|Title:||Message-Passing Concurrency Shootout|
|Conference:||Communicating Process Architectures 2015|
School of Computing, Edinburgh Napier University
In the last few years there has been a number of new programming languages which incorporate message passing concurrency. Examples such as Google's Go and Mozilla's Rust have shown an increased industry and academic interest in the ideas of message passing concurrency as a first order concern. These languages have joined existing ones such as occam-pi, Erlang, and Ada with strong communication based concurrency. It is therefore argued that the concurrent systems programmer has a number of options for exploiting message based concurrency.
The Communicating Process Architectures (CPA) community and others have for a number of years developed libraries to support message passing concurrency within existing programming languages and runtimes. This support is normally built upon the thread support libraries of the host language. JCSP and PyCSP are commonly discussed, but support for CPA ideas has also been implemented in Haskell, C++, Lua, and other languages.
The languages and libraries supporting message passing concurrency are normally inspired by one of more process algebras. Hoare's Communicating Sequential Processes (CSP) and Milner's pi-calculus are the two main inspirations for message passing work. It is questionable however how well these process algebras are supported in the languages and libraries they inspire.
The aim of this workshop is the development of a message passing language and library based shootout in a similar manner to that seen at The Computer Language Benchmarks Game, although looking at more than just performance. The metrics produced will be augmented by a discussion on support for the principals of CSP, CCS, and the pi-calculus. The work undertaken, and further development, will lead to the production of a journal publication focusing on CPA languages and libraries, providing a state-of-the-art review. The paper produced will summarise the results and provide further dissemination of CPA ideas to a wider audience. The test applications built will be made available on a repository and the results published via arxiv for accessibility outside the paper. The workshop is looking for people interested in producing the test applications in the various languages and libraries.
There are two questions that the work undertaken will attempt to answer:
- How well supported are the primitives and ideas of CSP, CCS, and the pi-calculus in the range of languages and libraries supporting message passing concurrency?

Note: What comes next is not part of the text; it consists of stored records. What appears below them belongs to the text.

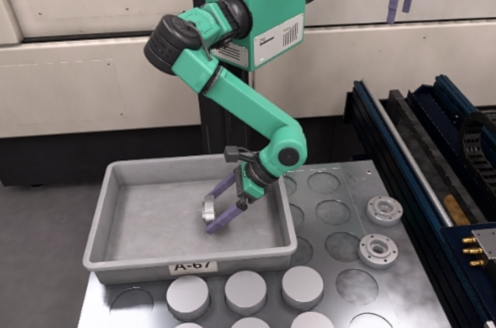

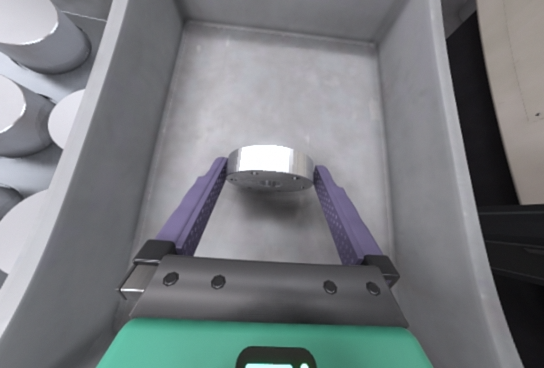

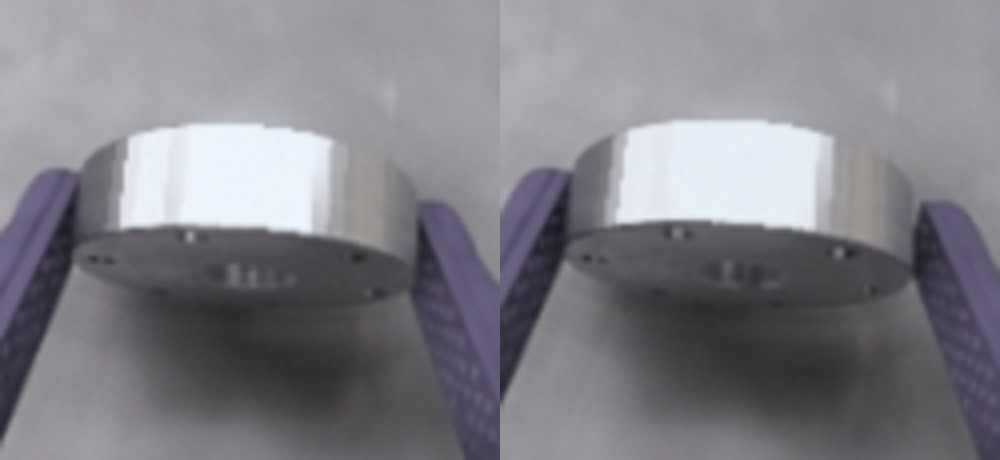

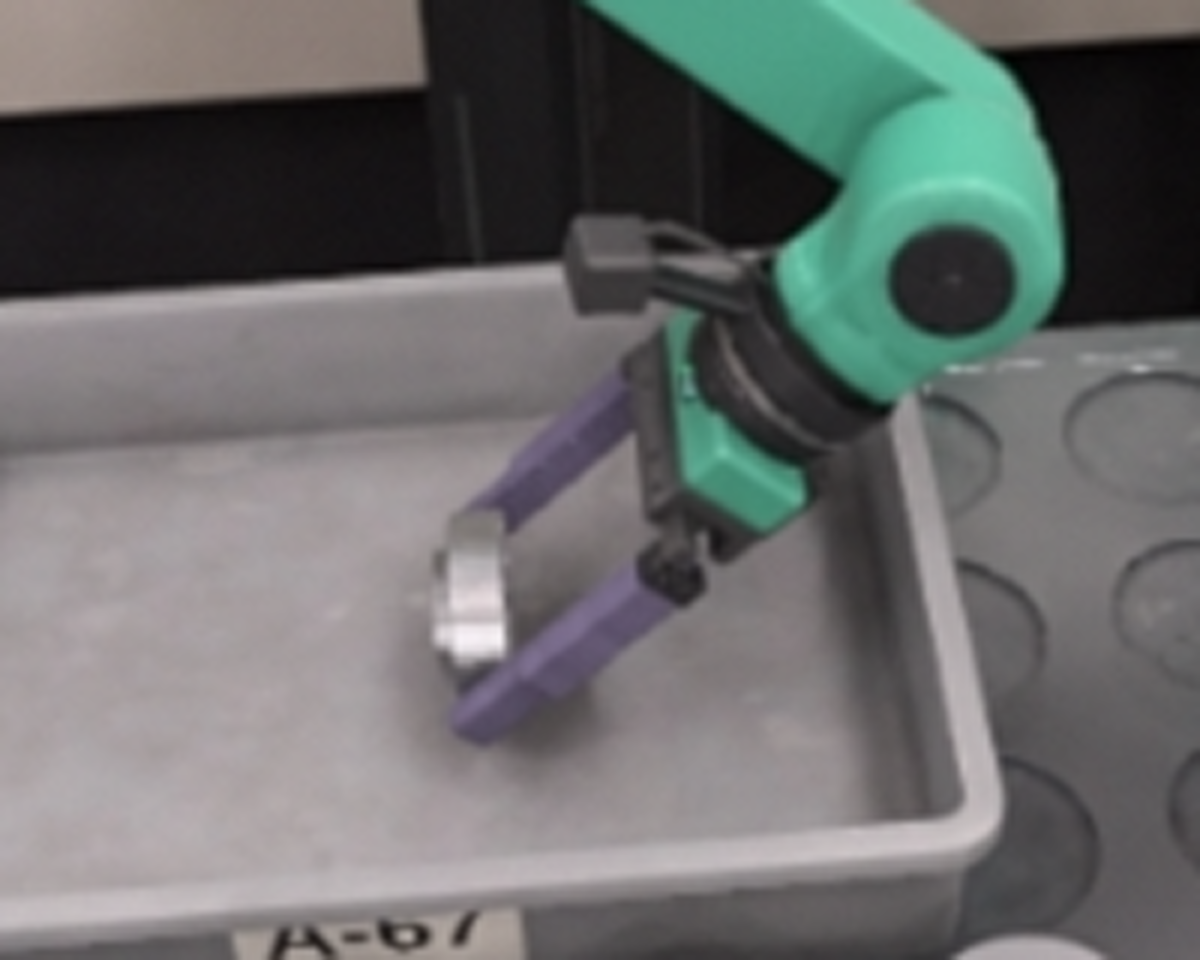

- What are the metrics of the languages and libraries supporting message passing concurrency?
For the first question a set of criteria is required to define what we mean by process algebra support. This requires definition of what a process algebra provides. The key ideas are message passing passing and event selection, with the ability to spawn off processes (execute in parallel). As a starting point, the current list of properties of interest are:
- Message passing support (this is the minimum criteria)
- Type of message passing support - synchronous and/or asynchronous
- First Order Channels (not all languages provide a channel construct)

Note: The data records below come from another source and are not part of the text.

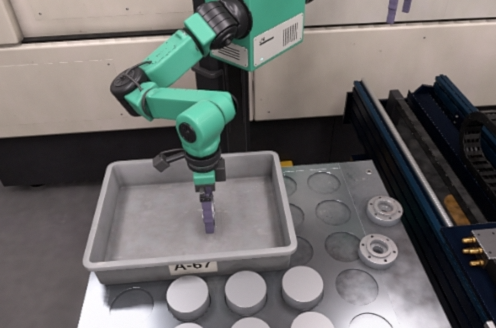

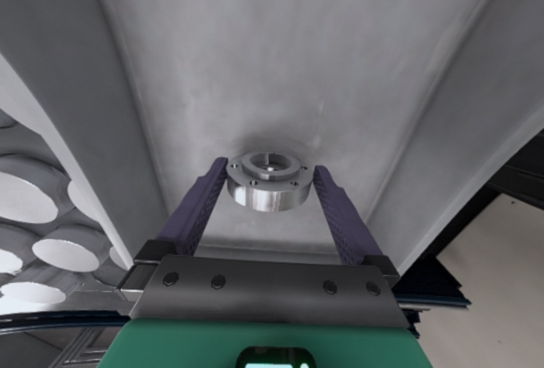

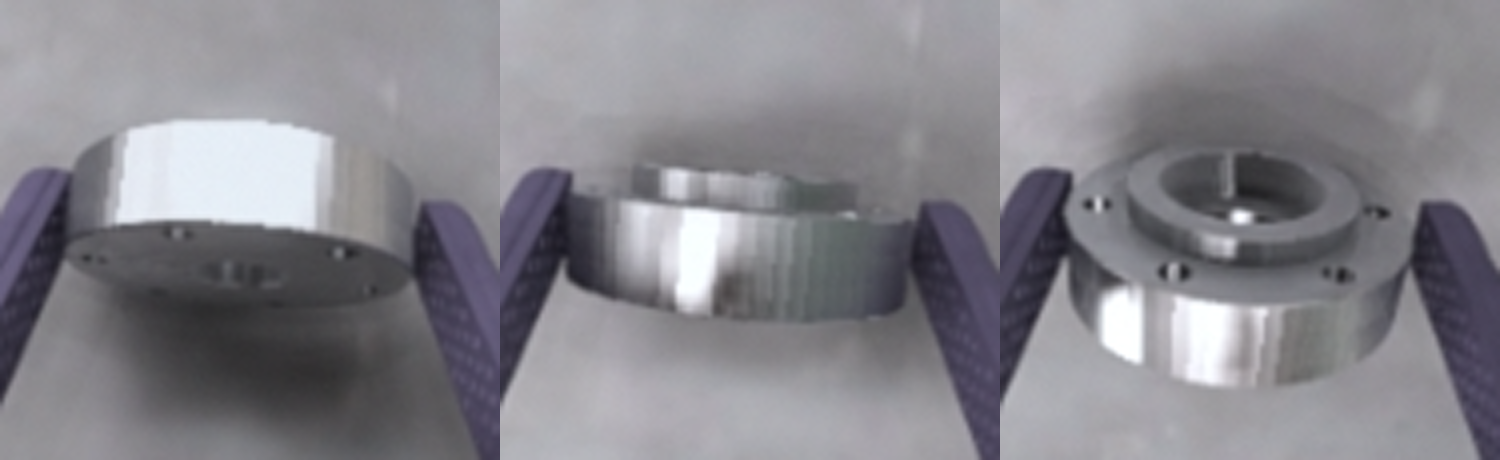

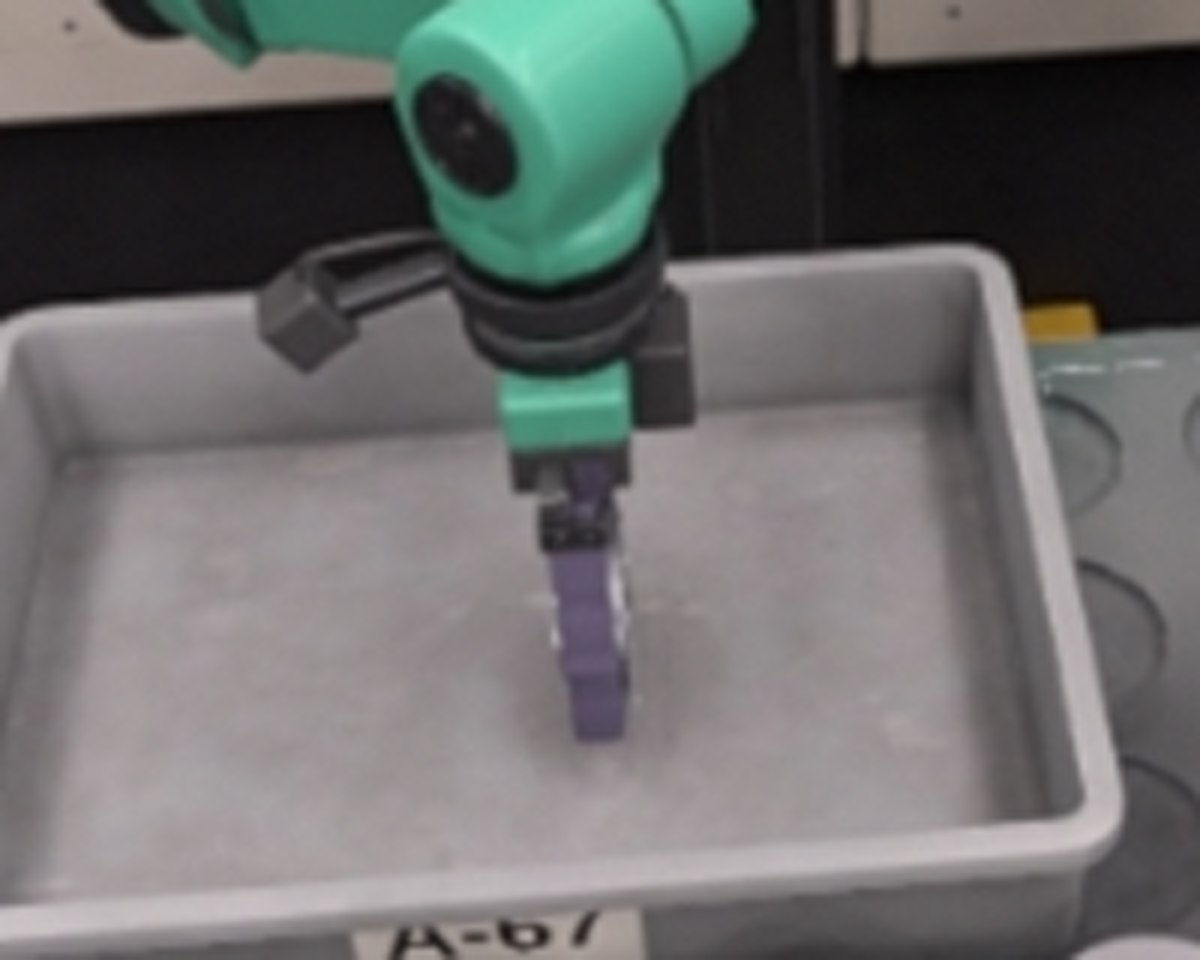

- Higher Order Channels (channels that can send channels)
- First order processes (also a minimum criteria)
- Higher order processes (channels can send processes)
- Parallel execution statement
- Process ownership (e.g. a parallel cannot complete until all its child processes have)
- Selection on incoming messages
- Other selection types? (e.g. skip, timeout)
- Selection on outgoing messages
- Multiway synchronisation
For the second question, a look at the metrics that help define the performance and usefulness of the languages is required. CPA typically uses the CommsTime and StressedAlt benchmarks. These two benchmarks allow analysis of the two key properties in a communication based language or library - communication time and selection time. The memory usage of a process is also required, or an equivalent measure. The aim would be to understand the number of processes the language or library can support. Knowing whether the language or library exploited parallel hardware (e.g. multicore) is also important. Typical software metrics such as Lines of Code (LoC), time, speedup, efficient, memory usage, and CPU usage for the following applications is a possible starting point:
- CommsTime - channel communication time
- StressedAlt - selection time and maximum process support
- Dining Philosophers - LoC
- Vector Addition - simple data parallel problem
- Matrix Multiplication - complex data parallel problem
- Mandelbrot - data parallel with large data output
- Monte Carlo Pi - data parallel with low data output and reduction
- N-body simulation - shared data
The current set of languages I have come across that reportedly support message passing concurrency are:
Ada, Ateji PX, Clojure, D, Elixir, Erlang, Go, Guppy, Hume, Kilim, Hume, Limbo, Nim, occam-pi, Oz, ProcessJ, Perl, Rust, Unicon
As for the set of libraries:
JCSP, CTJ, C++CSP, PyCSP, C Haskell P, C Scala P, CCSP, LuaCSP
A discussion on whether to include all actor based languages and libraries is also required, as if these are included the number of libraries and languages will increase.